Portman Ridge Finance Corporation (NASDAQ:PTMN) Q1 2019 Results Earnings Conference Call May 10, 2019 9:00 AM ET
Ted Goldthorpe – CEO
Ted Gilpin – CFO
Patrick Schafer – CIO
Dan Gilligan – Head of Structured Credit
Conference Call Participants
Christopher Nolan – Ladenburg Thalmann
Ryan Lynch – KBW
Good morning, ladies and gentlemen, and welcome to the Portman Ridge First Quarter 2019 Earnings Call. An earnings press release was distributed this morning. If you did not receive a copy, the release is available on the company’s website at www.portmanridge.com in the Investor Relations section.
As a reminder, this conference call is being recorded today, Friday, May 10, 2019. This call is also being hosted on the live webcast, which can be accessed at our company’s website at www.portmanridge.com in the Investor Relations section under Events.
Today’s conference call includes forward-looking statements and projections, and we ask that you refer to Portman Ridge’s most recent filings with the SEC for important factors that would cause actual results to differ materially from these projections. Portman Ridge Finance Corporation does not undertake to update its forward-looking statements unless required by law.
I would now like to introduce your host for today’s conference, Mr. Ted Goldthorpe, Chief Executive Officer for Portman Ridge Finance Corp. Mr. Goldthorpe, you may begin.
Thank you, Operator and good morning everyone. Thank you for joining us on our earnings call. I am joined by Ted Gilpin, our Chief Financial Officer; Patrick Schafer, our Chief Investment Officer; and Dan Gilligan our Head of Structured Credit.

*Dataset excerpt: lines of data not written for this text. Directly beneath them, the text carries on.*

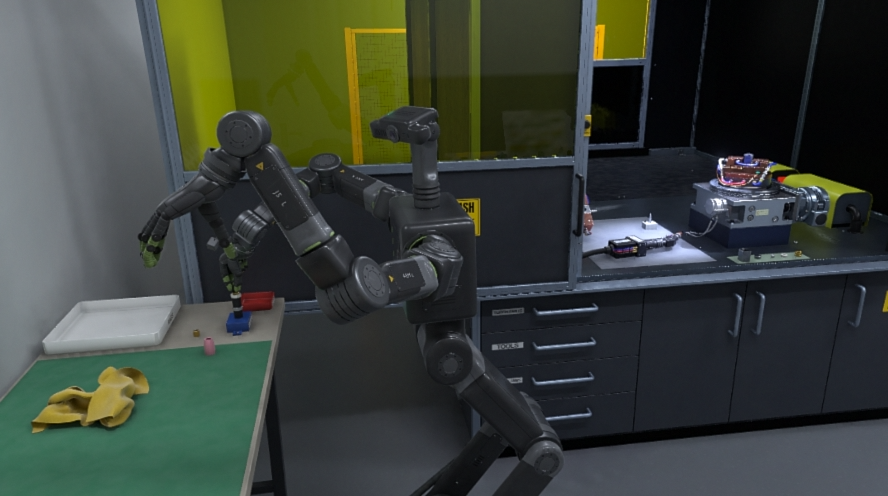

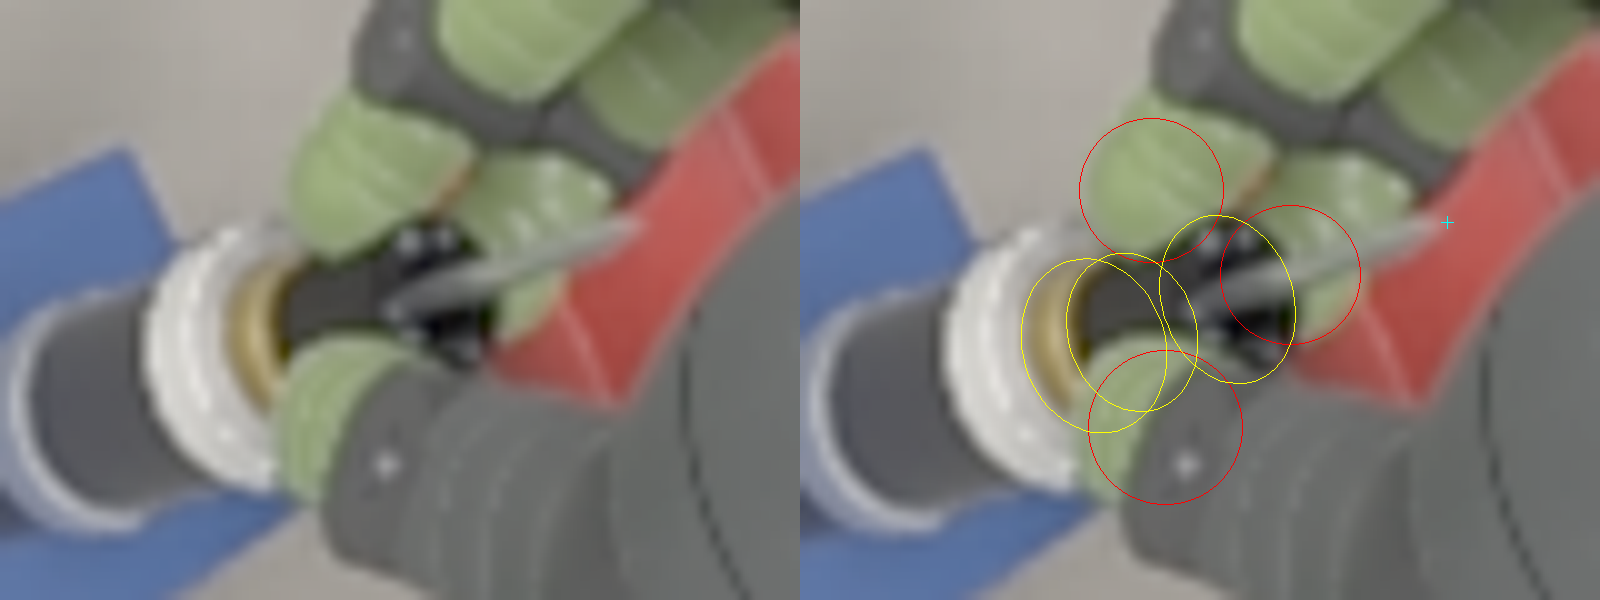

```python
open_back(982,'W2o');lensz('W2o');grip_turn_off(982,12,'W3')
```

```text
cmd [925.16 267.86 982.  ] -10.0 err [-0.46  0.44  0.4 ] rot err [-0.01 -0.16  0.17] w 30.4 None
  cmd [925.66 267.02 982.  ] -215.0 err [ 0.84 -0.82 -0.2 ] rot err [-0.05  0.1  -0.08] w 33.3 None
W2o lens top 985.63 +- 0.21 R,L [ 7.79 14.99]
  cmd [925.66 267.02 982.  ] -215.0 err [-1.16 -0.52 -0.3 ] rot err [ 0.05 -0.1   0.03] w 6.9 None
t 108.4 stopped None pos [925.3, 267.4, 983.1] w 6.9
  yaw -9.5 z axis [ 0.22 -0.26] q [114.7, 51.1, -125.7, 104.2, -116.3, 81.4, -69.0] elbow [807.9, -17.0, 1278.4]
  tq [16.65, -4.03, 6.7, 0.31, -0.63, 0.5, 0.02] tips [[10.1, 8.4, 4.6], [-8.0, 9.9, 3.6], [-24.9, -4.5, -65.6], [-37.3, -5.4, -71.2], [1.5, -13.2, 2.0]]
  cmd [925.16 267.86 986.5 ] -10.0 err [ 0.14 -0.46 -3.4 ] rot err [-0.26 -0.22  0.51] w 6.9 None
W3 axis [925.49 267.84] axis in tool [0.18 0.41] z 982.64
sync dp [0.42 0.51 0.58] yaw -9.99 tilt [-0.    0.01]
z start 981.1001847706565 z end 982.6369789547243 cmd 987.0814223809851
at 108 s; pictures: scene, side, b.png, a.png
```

Today Portman Ridge announced its first quarter 2019 financial results. As you know on April 1, we closed an externalization transaction and at that time an affiliate of BC Partners Advisors became the external manager of Portman Ridge Finance Corp. Portman Ridge shareholders received a special distribution of $0.67 per share in connection with the externalization and we are now able to utilize the full strength of the broader BC Partners platform. We intend to transition Portman Ridge to a more stable and predictable vehicle across both net investment income and net asset value.

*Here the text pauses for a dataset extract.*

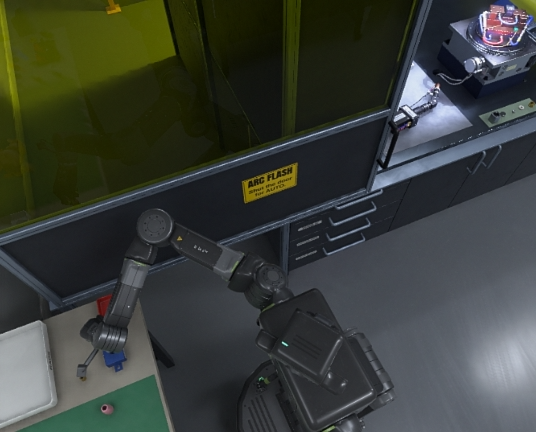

Ted Gilpin, our CFO will now provide a brief overview of the financial results for the quarter and I will follow it with a review of our portfolio and investment strategy.
Thank you, Ted. Good morning everyone.
Please note that there are couple of events in the first quarter of 2019 which had significant effects on the quarter results and are worth describing in more detail. First, net investment income for the quarter was a loss of $2.2 million or $0.06 per basic share compared with the income of $2.4 million or $0.07 per share in the quarter ended March 31, 2018 and $0.06 per share in the fourth quarter 2018.

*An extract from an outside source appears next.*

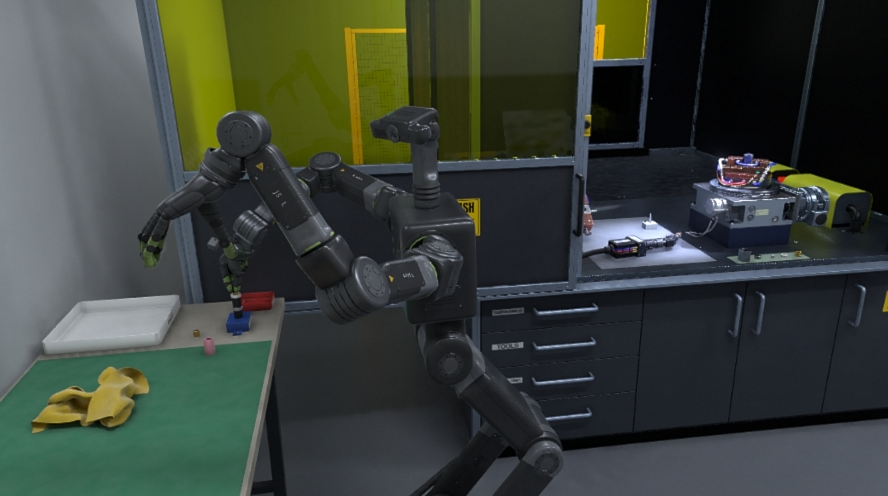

The quarter ended 3/31/2019 however had transactions related expenses of $3.4 million or $0.09 per share, $2.2 million of which were expense related to severance and the termination of our restricted stock program.
Second, there was an NII decline related to portfolio credit deterioration. One credit, Tank Partners was restructured to equity and two new credits, Roscoe and Stafford went on to full nonaccrual in the quarter. This also resulted in a fair value decline of $8.7 million or $0.23 per share. The vast majority of which was associated with those three credits.
The one-time expenses and the impact to nonaccruals on income resulted in a hit to NII of approximately $3.9 million or $0.10 per share. Without these two factors NII would have been approximately $0.05 for the quarter.
The combination of the one-time deal expenses, the fair value declines and the April distribution resulted in a reduction to NAV to $3.85 per share from $4.23 per share at 12/31/2018.
Interest income on our debt securities portfolio was $2.9 million or $0.08 per share compared to $3.8 million or $0.10 per share in the same period 2018. Some of this decline is related to the aforementioned credits going on nonaccrual and some is related to investments in debt securities being reallocated to our investment in the Great Lakes unit tranche program which had a lag in distributions and which will begin making income distribution in the second quarter.
Investment income on our CLO fund securities is essentially flat to $1.8 million or $0.05 per share. Income from our joint venture with FC3 was 950,000 or $0.03 per share versus 700,000 or $0.02 per share in the first quarter of 2018.
On the liability side of the balance sheet as of March 31, 2019 we had approximately $121 million of par debt outstanding $77.4 million of 6.125 notes due in 2022 and $43.9 million under our L plus 3.25 revolving credit facility.
Our asset coverage ratio at the quarter end was 216%. As of March, 2019 Portman Ridge can increase leverage to the new statue e ratio of 150%. We’re currently restricting our ability to do so under the covenants in our outstanding publicly traded debt, but of course the new asset coverage ratio could give us significantly more flexibility in the future.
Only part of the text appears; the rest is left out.